The Astonishing Life of Octavian Nothing: Traitor to the Nation Volume 1 The Pox Party by M T Anderson
It's 1775, and Octavian is living a curiously privileged yet circumscribed life in Boston at the Novanglian College of Lucidity. Octavian and his mother reside with a group of rationalist scientists and philosophers. Octavian's mother is pampered and worshipped as a princess of African birth. The upper social echelons of Boston are full of men competing for her exotic attentions. Octavian is by turn pampered and disciplined. His lessons are demanding and the smallest failure is harshly punished. Yet he is dressed in silks and satins and educated by the finest minds of the day. He learns Latin and Greek and provides virtuoso performances on the violin. Everything he does is noted - right down to how much he eats. He is even required to defecate into a golden dish, so that his faeces might be weighed.

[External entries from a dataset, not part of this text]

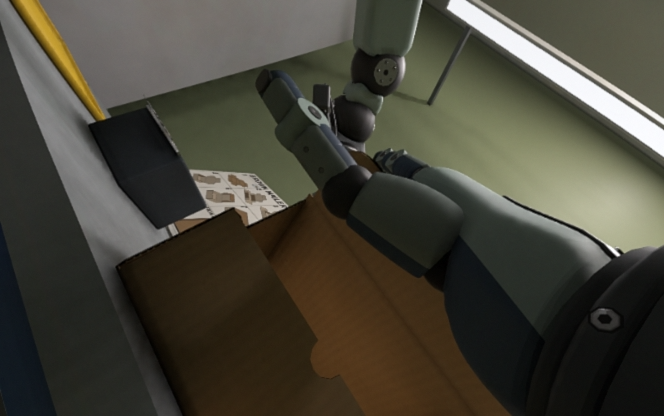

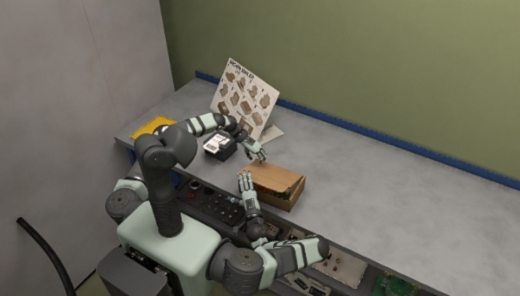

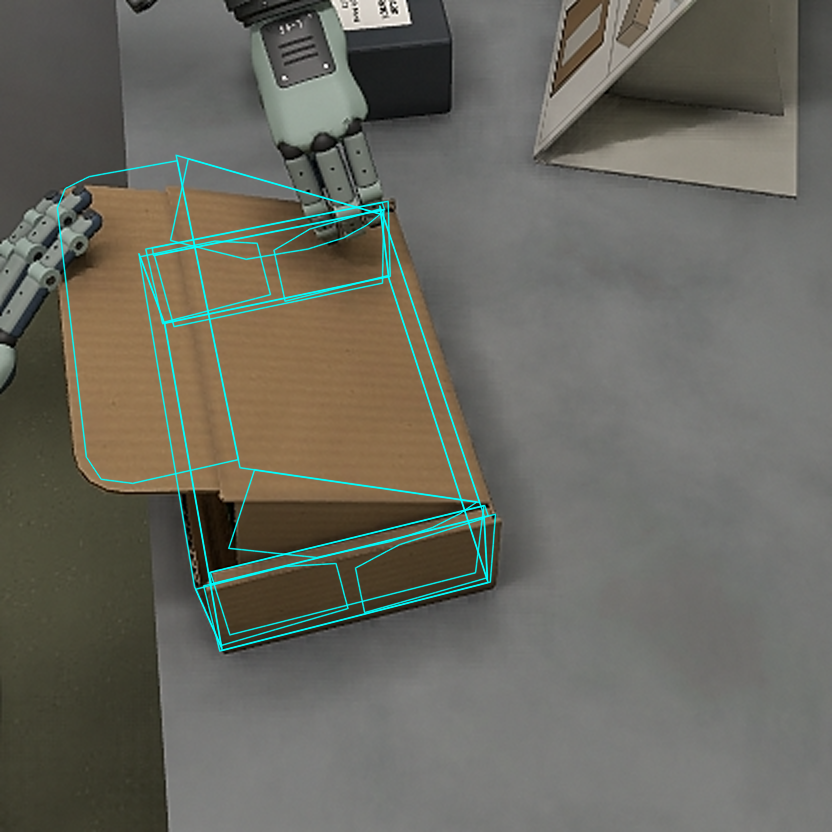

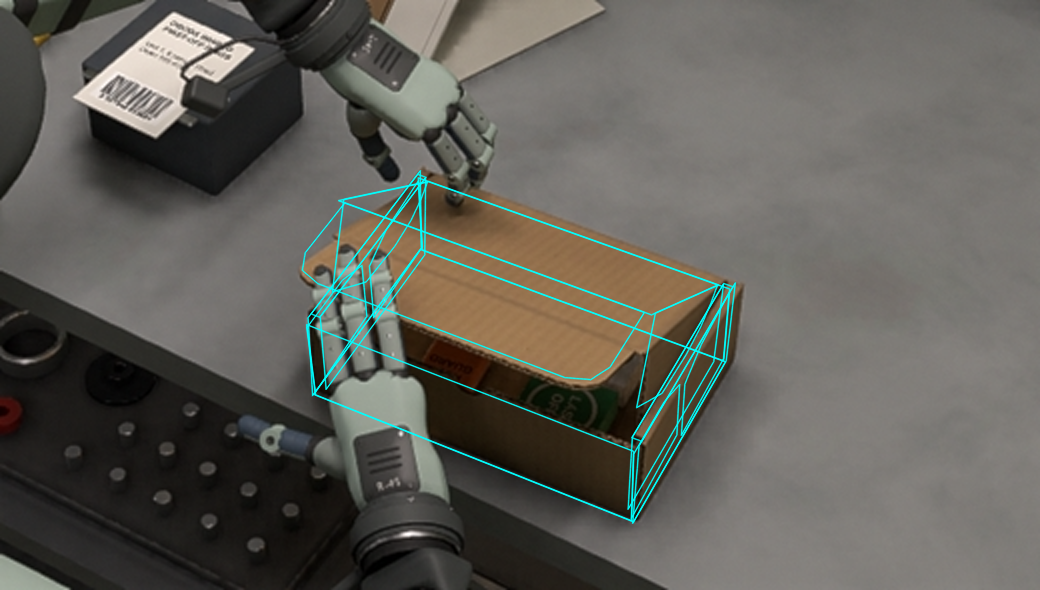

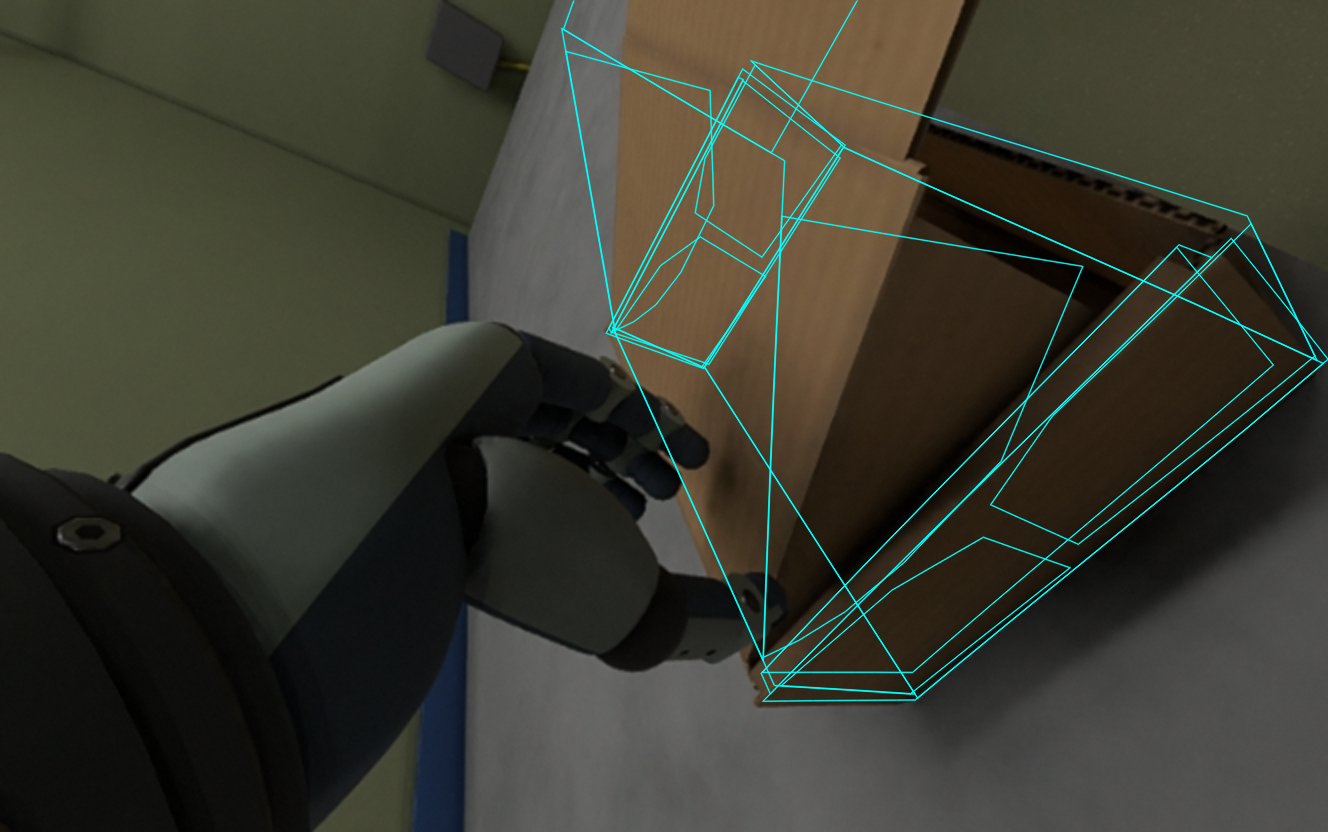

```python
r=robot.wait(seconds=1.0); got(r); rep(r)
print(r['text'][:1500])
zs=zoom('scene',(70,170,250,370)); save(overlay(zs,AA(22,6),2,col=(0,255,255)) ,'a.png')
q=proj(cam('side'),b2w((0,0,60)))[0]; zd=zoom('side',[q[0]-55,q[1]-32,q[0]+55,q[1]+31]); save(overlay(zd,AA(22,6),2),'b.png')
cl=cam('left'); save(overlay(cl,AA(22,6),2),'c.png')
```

|The Astonishing Life of Octavian Nothing: Traitor to the Nation Volume 1 The Pox Party by M T Anderson|
|Category: Confident Readers|
|Reviewer: Jill Murphy|
|Summary: Imaginative, intelligent, difficult and disturbing, this Swiftian story of slavery and revolution is a stunning achievement. A seemingly unsympathetic hero digs his way remorselessly under the reader's skin. Stylistically difficult, the book may prove too much of a challenge for some readers.|
|Buy? Yes||Borrow? Yes|
|Pages: 368||Date: October 2007|
|Publisher: Walker Books Ltd|
Eventually, Octavian discovers the truth - he and his mother are slaves, and his privileged lifestyle is no more than another of the Novanglian experiments. His benefactors simply wish to ascertain on which side of the Cartesian dualist divide black people lie. As the Wars of Independence loom ever closer - we are treated to a first hand description of the Battle of Bunker Hill and a second hand one of the Boston Tea Party, both fabulous - and the Novanglians find their patrons less generous, Octavian comes to understand the horrific extent to which bias and greed skew the actions of his interlocutors.
Oh, my gosh, this is a fabulous, fabulous book. Its scope is massive - expounding the murkiness in the birth of the United States, a narrative picaresque in which an unsympathetic-by-circumstance character wins around the reader, a thematic background of sophisticated and imponderable philosophical, scientific and moral questions. Like many of the early novelists from the period in which Octavian Nothing is set, Anderson eschews a traditional narrative. There's just too much going on to cope. Instead, we have multiple viewpoints, epistolatory sections and even times when events become too momentous for words - and instead, we get Tristram Shandyesque crosshatchings and scribblings that replace the action. There is also a great deal owed to Defoe - the Novanglian College is straight out of Gullivers Travels. This satirical element prevents the book from becoming too painful - and I'm sure without it, it would have.
We see Octavian develop from a tremendously unsympathetic, objective, self-possessed little boy, the product of his "education", into a sentient, thinking, ethical and passionate human being. And Anderson treats this ultimate irony with great delicacy - this child's humanity develops only at the point when the experiment says he has failed and the Novanglians consign him to the wrong side of the dualist divide. The other ironic strand in the book is treated with more vigour - how is it that that those freedom fighters fought for the right to keep slaves?
I absolutely loved Octavian Nothing and cannot recommend it highly enough, but with just one caveat - stylistically, it is extremely challenging. Anderson has used eighteenth century diction and syntax throughout and while this lifts what he has written from the good to the great, it also perhaps restricts Octavian Nothing to those prepared to make an effort. Reluctant readers need not apply.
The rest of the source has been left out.